Former Teacher Brings Real Lives to Video Games

Many parents have bemoaned the time their children spend playing video games. However, there is light at the end of the screen with some of the latest recreational software, which actually have the ability to entertain, as well as <gasp!> teach valuable information to keyboarding kids.

Falling into the category of “simulations” as opposed to “games,” these programs provide relatively realistic scenarios designed to give players a small taste of what it’s like to be (to name only a few) a pilot, an amusement park operator, a zoo manager, or a railway executive.

One of the most intriguing concepts I’ve stumbled across is a life simulator. Apparently this initiative is the natural consequence of a sleepless night for a former high school social studies and computer science teacher.
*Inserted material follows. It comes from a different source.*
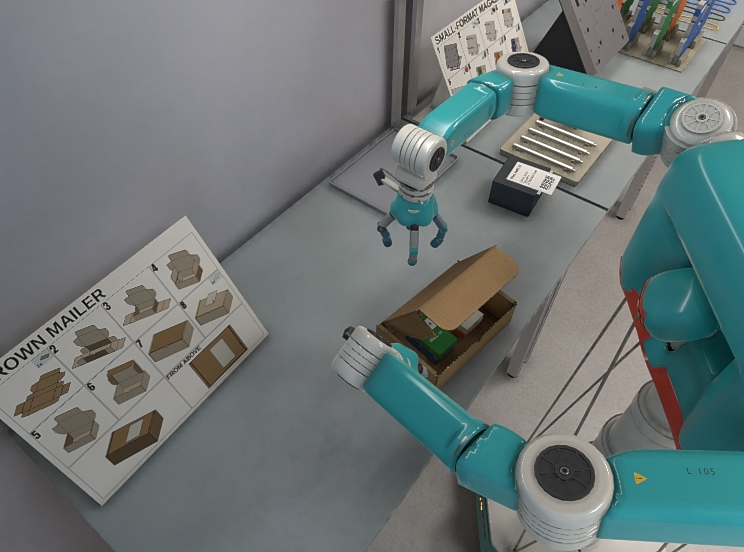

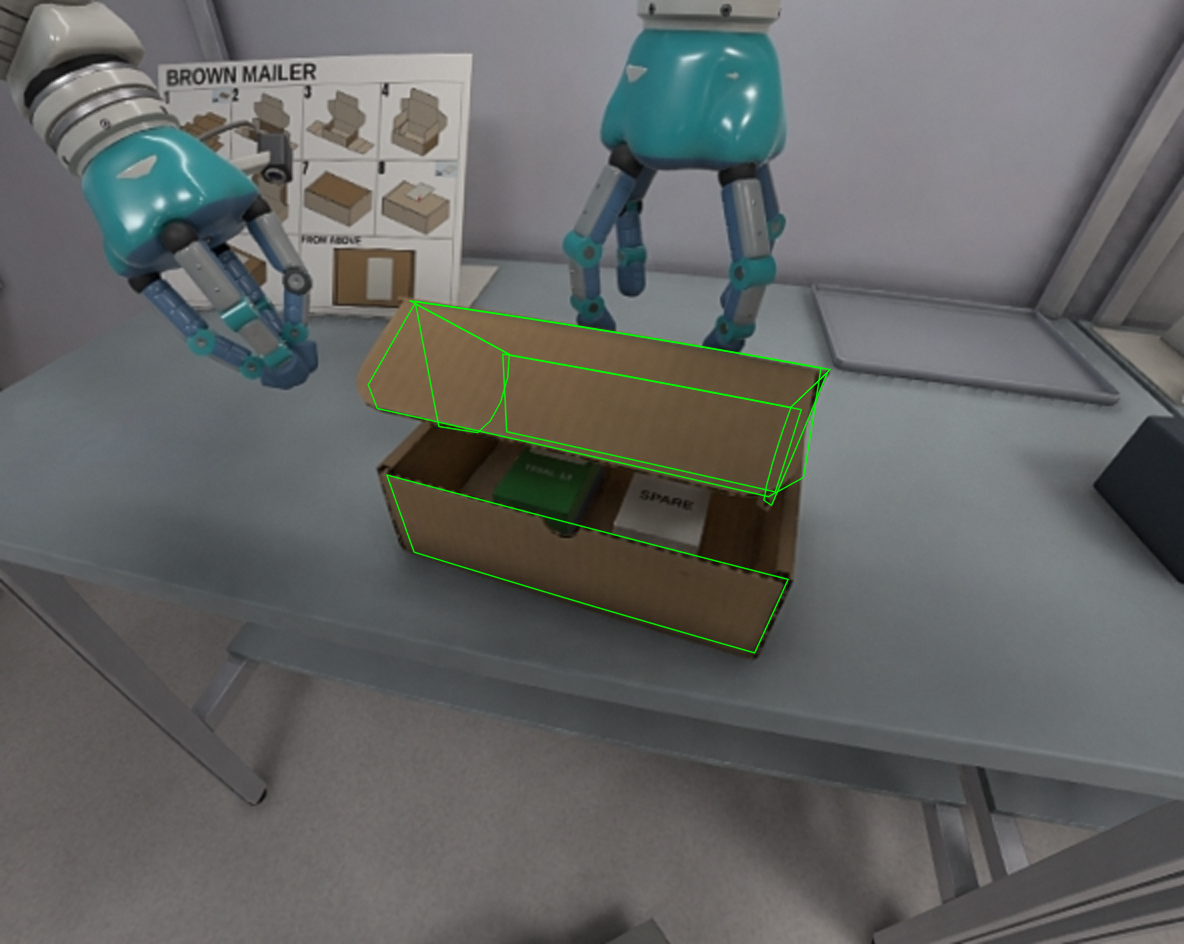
At 2AM, Bob Runyan began to think about the classic Life board game. He liked the notion of giving students an opportunity to experience different life situations. But what he didn’t appreciate about the original was all the players started out with the same circumstances, because in reality that’s not true.

Having traveled some of the world during his tenure with the Peace Corps, Runyan knew from first hand observations that where we are born can be the greatest factor in determining opportunities for our entire lives. Somehow, he wanted teachers to be able to pass on this insight to classroom-bound students.

“I wanted to develop a simulation that gave people—particularly kids—an idea of what life is like in other countries,” says Runyan. “It continues to amaze me how little people know about the world outside of their own little niche.”

His brainchild looks deceptively simple on the outside, yet inside it’s a monstrous statistical machine.

When you initiate the game, you are born. You may select where you will live, or you can leave it up to the odds based on real population and demographic profiles.

I found myself entering this virtual world as a girl in China. With a few mouse clicks, the years pass by, and I’m presented with a variety of choices, challenges, and consequences. I soon learned the “new” China has many opportunities for employment, but making ends meet is very difficult. My rural childhood lifestyle didn’t allow me to receive a great education, which limited my possibilities to mostly service jobs.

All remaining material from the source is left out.